Верно: Кочетов процитировал небрежно, обнаружив собственную глухоту к тексту, но… даже в его неуклюжем варианте строка все-таки действует. Потому что главное в ней слово: "штабной". А уж что "писаришка" - это от полноты чувств. Хватило же у "писаришки" статей к бабе полезть… но это уже сюжет. Пока что отметим филигранную точность экспозиции: ни словечка не сдвинешь. Кочетов сдвинул - сразу чувствуется. Впрочем, в народном исполнении безвестные певцы тоже сдвигали иные строки, но - не к худшему, об этом дальше. А пока о том, как Кочетов и следующую строфу отредактировал.
Строфа в подлиннике такая:
Ой, Клава, родимая Клава,
Ужели судьбой суждено,
Чтоб ты променяла, шалава,
Орла на такое говно!?
Кочетова смутила "шалава". Он из нее сделал "дуру", для чего Клаву перекрестил в Шуру. "Говно" его, как ни странно, не смутило; впрочем, его в интеллигентских кругах привычно заменяли "дерьмом", которое в свое время в окаменевшем виде узаконил Маяковский. Переименование героини, однако, весьма чувствительно: выпуклую Клаву подменили беспомощной Шурой (определения - из блестящей статьи Е.Калинцева, к которой я еще вернусь).
В общем, куплет опять попортили, но опять не убили. Потому что интонационно он очень устойчив. Место Клавы - свято. Она тут - высший Судия. Она тут, если угодно, сама Россия! И появляется она в аксессуарах государственных, осененная орлом и осиянная Роком, да еще дважды, в магическом повторе: "судьбой суждено". И это не "масляное масло", это знак глобальности!

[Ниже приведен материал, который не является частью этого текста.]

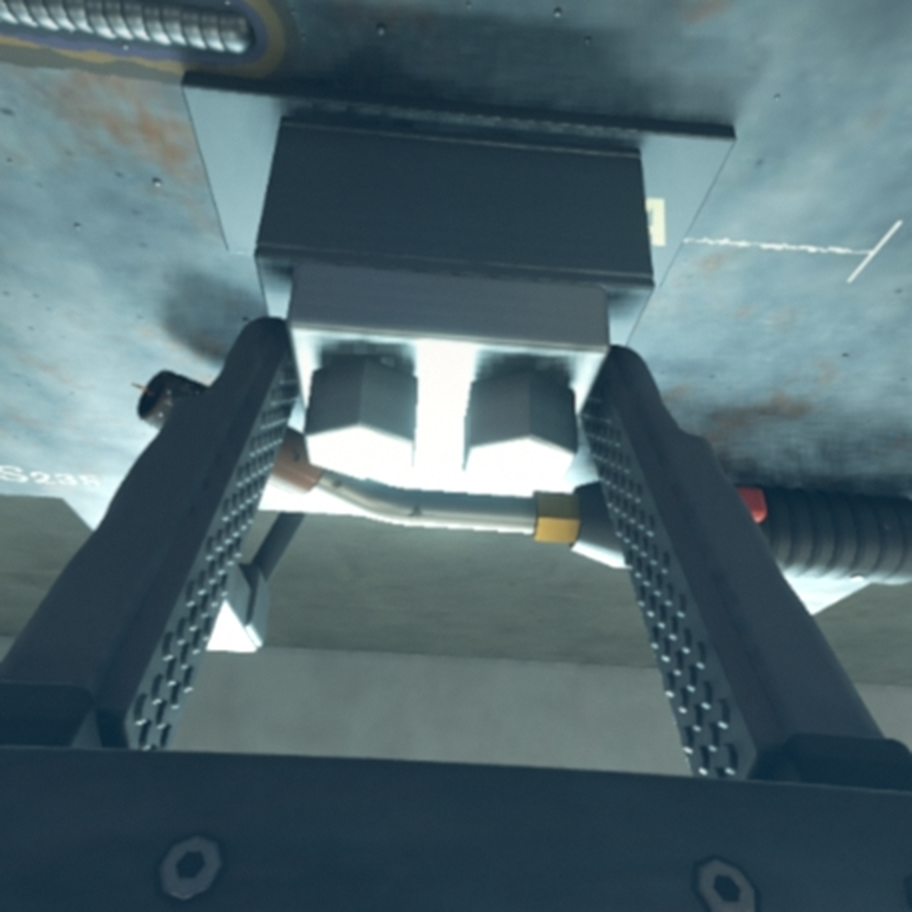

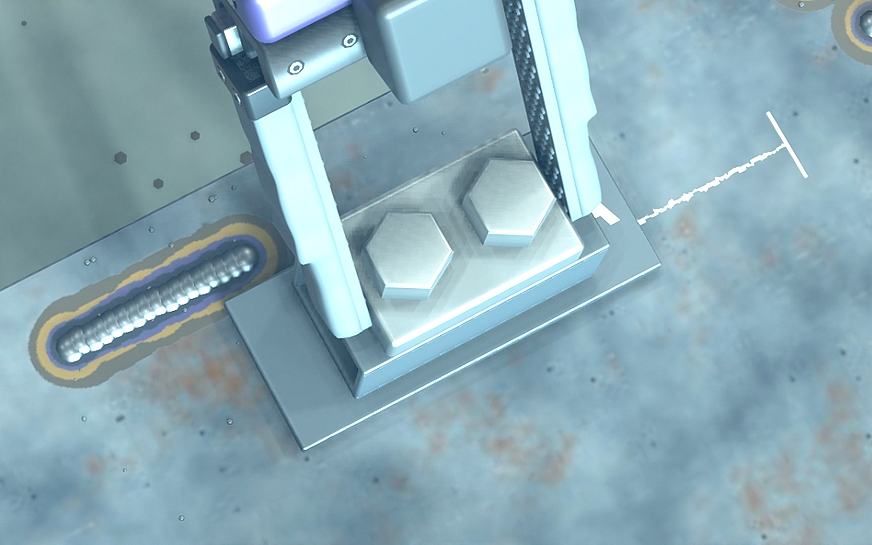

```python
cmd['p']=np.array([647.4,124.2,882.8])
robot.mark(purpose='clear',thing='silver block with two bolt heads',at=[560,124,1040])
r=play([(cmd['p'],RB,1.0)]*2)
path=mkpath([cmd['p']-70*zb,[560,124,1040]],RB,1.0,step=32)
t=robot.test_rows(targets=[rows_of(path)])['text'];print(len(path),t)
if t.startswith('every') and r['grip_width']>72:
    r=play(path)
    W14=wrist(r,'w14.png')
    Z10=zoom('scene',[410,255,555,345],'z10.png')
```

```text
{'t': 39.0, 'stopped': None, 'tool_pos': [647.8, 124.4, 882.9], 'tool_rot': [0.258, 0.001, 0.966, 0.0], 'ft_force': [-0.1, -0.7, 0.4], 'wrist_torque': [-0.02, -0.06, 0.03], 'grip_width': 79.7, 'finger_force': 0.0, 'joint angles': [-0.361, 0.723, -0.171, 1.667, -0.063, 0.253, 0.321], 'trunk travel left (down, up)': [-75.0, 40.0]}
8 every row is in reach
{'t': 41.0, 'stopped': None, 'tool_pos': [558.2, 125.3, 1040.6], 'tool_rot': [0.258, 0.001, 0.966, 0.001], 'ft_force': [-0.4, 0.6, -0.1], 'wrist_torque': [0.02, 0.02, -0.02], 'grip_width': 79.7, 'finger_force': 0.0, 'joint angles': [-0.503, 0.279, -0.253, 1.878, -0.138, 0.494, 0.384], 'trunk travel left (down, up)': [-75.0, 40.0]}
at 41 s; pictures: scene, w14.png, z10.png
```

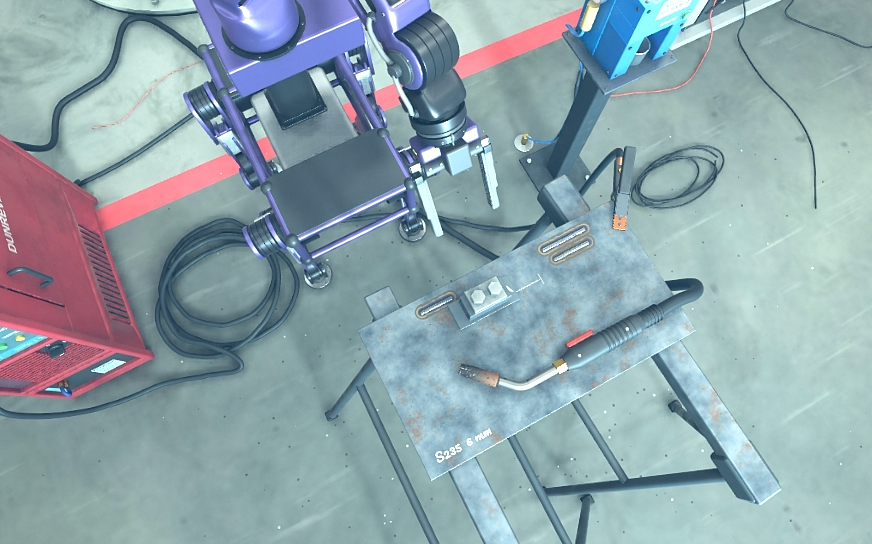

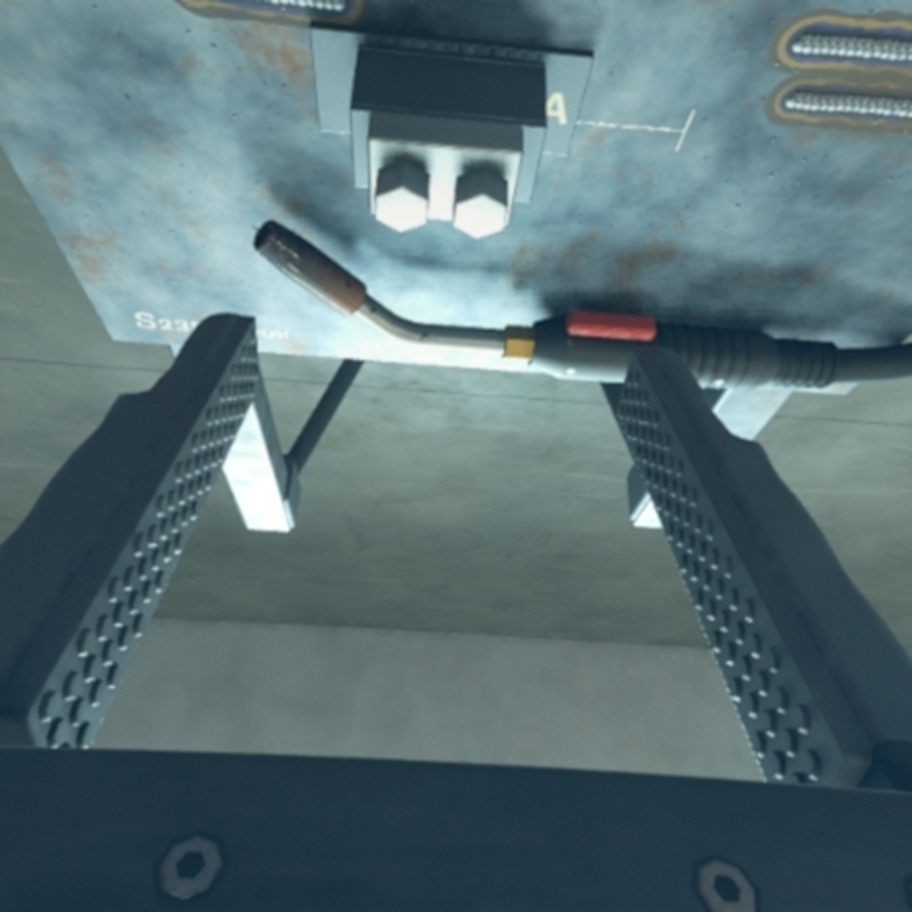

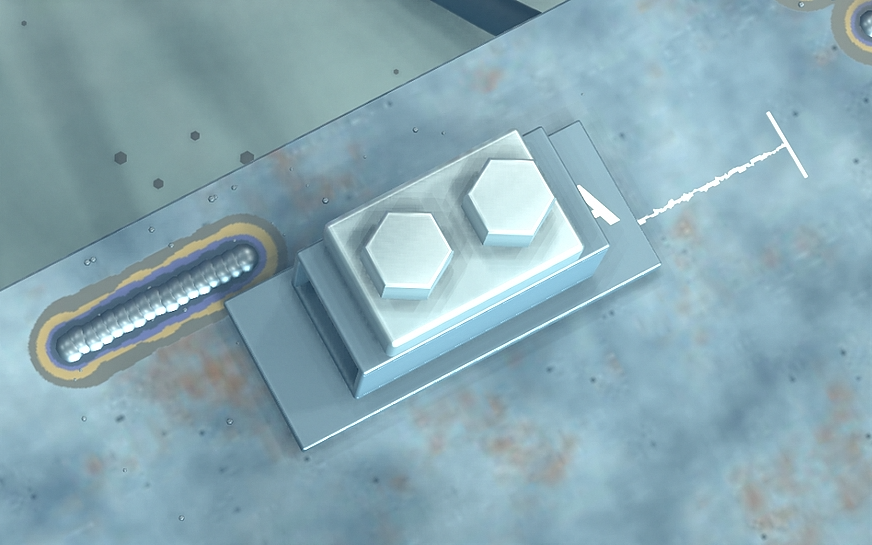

После такой экспозиции можно раскручивать частный сюжет.
Забыла красавца-мужчину,
Позорила нашу кровать,
А мне от Москвы до Берлина
По трупам фашистским шагать…
Тут, между прочим, в каноническом тексте первые провисы. То есть слова, взятые напрокат из общепринятых схем того времени. "По трупам фашистским…" Да и "опозоренная кровать" - не очень… Для эпоса мелковато, для пародии не так уж смешно. Эту строку, кстати, существенно переделывали. Но не в романе Кочетова, а в стихийном пении. Я, например, слышал такой вариант:
Орла и красавца-мужчину,
Я срать бы с ним рядом не стал,
Ведь я от Москвы до Берлина
Со смертью в обнимку шагал…
При всей демонстративной грубости второй строки - здесь все же чувствуется попытка довести косую борозду поперек общепринятостям. А каков подхват предыдущего куплета с орлом! И дерзкая, веселая несуразица последней строки, подстроенной под мгновенный подхват:
Шагал, а потом в лазарете
В обнимку со смертью лежал,
И плакали сестры, как дети,
Ланцет у хирурга дрожал…
Так что же это? Простонародный наив или тончайшая его имитация? Шебутной вызов приличиям ("в обнимку…лежал"), подчеркнуто непритязательный стилистический штамп ("плакали… как дети") или виртуозный удар импрессионистской кисти (обморочный переброс к хирургу… нет, к ланцету… нет, к кончику ланцета, который - "дрожал" - сверхкрупная деталь!).
Все- таки почерк - мастерский: такая четкая ритмичность бросков сюжета, с подхватом на каждой ступени:
Дрожал, а сосед мой - рубака,
Полковник и дважды герой,
Рыдал, утираясь рубахой,
Тяжелой слезой фронтовой…
Цитирую "народный" вариант, слегка отличный от того, который опубликован в качестве авторского (там - "плакал, накрывшись рубахой"). Но и там, и тут - великолепное стилистическое косноязычие, от которого отлетают правила синтаксиса: "накрывшись…слезой", "утираясь… слезой" - так может петь только слепой Гомер, сроду не знавший грамматик.
Теперь, наверное, самое время сказать, что этот текст, явно отмеченный тягой к "коллективному переживанию", сотворен-таки авторским "коллективом". Это выяснилось много лет спустя, когда классиков бардовской песни стали собирать, комментировать и издавать поштучно. Тогда-то и выяснилось: "Батальонный разведчик", вышибавший слезу у полков и армий, что растеклись после войны по интеллигентским кухням и пригородным поездам, - сочинен тремя вполне обыкновенными парнями.